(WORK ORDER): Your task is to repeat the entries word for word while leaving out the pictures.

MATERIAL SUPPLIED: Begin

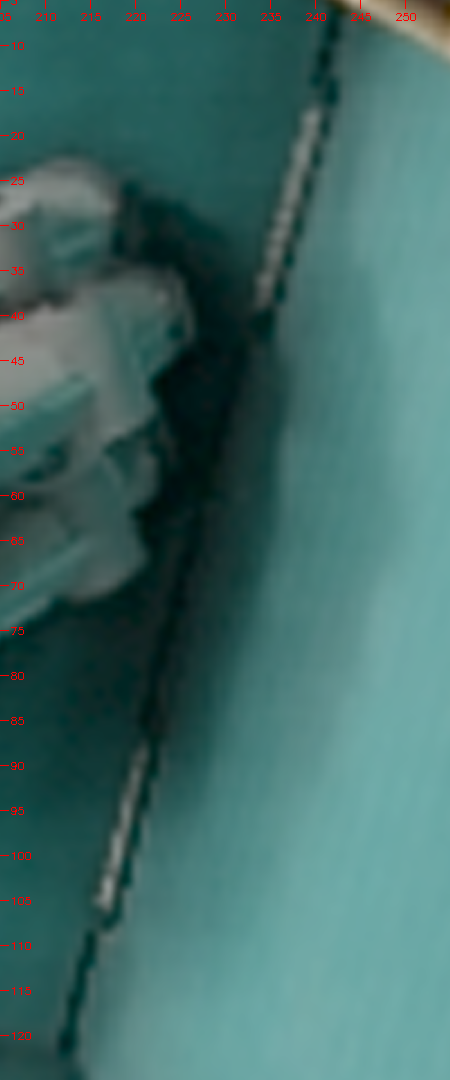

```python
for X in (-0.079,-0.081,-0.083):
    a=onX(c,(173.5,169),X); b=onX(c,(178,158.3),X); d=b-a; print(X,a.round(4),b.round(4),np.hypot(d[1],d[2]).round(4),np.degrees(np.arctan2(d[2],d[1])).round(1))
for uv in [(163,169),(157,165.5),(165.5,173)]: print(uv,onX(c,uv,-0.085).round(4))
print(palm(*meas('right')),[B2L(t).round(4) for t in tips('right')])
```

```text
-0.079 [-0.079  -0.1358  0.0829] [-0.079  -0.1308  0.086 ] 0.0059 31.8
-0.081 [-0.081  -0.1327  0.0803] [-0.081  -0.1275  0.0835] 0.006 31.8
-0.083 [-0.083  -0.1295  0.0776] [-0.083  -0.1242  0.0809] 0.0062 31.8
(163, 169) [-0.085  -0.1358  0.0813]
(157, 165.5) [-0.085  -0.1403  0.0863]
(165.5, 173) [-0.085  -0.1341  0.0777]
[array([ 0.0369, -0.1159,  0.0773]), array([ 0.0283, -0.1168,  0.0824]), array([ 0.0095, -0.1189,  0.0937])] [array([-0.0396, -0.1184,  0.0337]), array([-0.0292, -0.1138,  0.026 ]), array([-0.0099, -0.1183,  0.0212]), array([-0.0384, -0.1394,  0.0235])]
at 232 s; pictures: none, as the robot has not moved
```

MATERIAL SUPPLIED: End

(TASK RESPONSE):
```python
for X in (-0.079,-0.081,-0.083):
    a=onX(c,(173.5,169),X); b=onX(c,(178,158.3),X); d=b-a; print(X,a.round(4),b.round(4),np.hypot(d[1],d[2]).round(4),np.degrees(np.arctan2(d[2],d[1])).round(1))
for uv in [(163,169),(157,165.5),(165.5,173)]: print(uv,onX(c,uv,-0.085).round(4))
print(palm(*meas('right')),[B2L(t).round(4) for t in tips('right')])
```

```text
-0.079 [-0.079  -0.1358  0.0829] [-0.079  -0.1308  0.086 ] 0.0059 31.8
-0.081 [-0.081  -0.1327  0.0803] [-0.081  -0.1275  0.0835] 0.006 31.8
-0.083 [-0.083  -0.1295  0.0776] [-0.083  -0.1242  0.0809] 0.0062 31.8
(163, 169) [-0.085  -0.1358  0.0813]
(157, 165.5) [-0.085  -0.1403  0.0863]
(165.5, 173) [-0.085  -0.1341  0.0777]
[array([ 0.0369, -0.1159,  0.0773]), array([ 0.0283, -0.1168,  0.0824]), array([ 0.0095, -0.1189,  0.0937])] [array([-0.0396, -0.1184,  0.0337]), array([-0.0292, -0.1138,  0.026 ]), array([-0.0099, -0.1183,  0.0212]), array([-0.0384, -0.1394,  0.0235])]
at 232 s; pictures: none, as the robot has not moved
```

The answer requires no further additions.